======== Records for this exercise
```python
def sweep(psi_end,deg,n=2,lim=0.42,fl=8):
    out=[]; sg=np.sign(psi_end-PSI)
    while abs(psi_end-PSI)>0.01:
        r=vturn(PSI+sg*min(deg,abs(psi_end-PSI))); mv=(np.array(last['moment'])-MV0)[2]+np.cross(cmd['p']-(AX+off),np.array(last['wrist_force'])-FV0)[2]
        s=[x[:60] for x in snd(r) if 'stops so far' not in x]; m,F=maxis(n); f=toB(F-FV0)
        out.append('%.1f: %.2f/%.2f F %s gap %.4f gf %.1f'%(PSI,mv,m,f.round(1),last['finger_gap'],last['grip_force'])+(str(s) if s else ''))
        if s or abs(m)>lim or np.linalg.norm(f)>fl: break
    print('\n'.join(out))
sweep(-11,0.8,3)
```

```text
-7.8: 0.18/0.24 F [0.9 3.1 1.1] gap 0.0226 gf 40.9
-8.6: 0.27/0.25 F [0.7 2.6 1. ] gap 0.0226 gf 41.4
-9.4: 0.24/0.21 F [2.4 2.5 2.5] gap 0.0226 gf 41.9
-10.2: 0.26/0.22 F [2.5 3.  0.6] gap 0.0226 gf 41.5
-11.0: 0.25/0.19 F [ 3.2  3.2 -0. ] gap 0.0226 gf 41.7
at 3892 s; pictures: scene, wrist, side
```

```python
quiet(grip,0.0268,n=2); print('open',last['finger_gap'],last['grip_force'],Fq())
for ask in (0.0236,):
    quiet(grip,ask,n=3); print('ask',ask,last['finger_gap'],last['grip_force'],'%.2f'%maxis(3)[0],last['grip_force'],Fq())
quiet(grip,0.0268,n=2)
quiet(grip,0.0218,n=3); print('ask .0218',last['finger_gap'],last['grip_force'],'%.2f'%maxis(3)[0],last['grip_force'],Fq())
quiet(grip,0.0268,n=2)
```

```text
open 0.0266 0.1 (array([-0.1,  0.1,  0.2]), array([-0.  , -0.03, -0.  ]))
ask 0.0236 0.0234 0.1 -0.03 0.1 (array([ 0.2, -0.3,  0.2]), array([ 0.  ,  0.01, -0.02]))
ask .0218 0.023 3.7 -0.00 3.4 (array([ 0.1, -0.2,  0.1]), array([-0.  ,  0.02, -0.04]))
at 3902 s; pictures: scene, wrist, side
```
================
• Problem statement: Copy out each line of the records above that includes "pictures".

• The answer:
at 3892 s; pictures: scene, wrist, side
at 3902 s; pictures: scene, wrist, side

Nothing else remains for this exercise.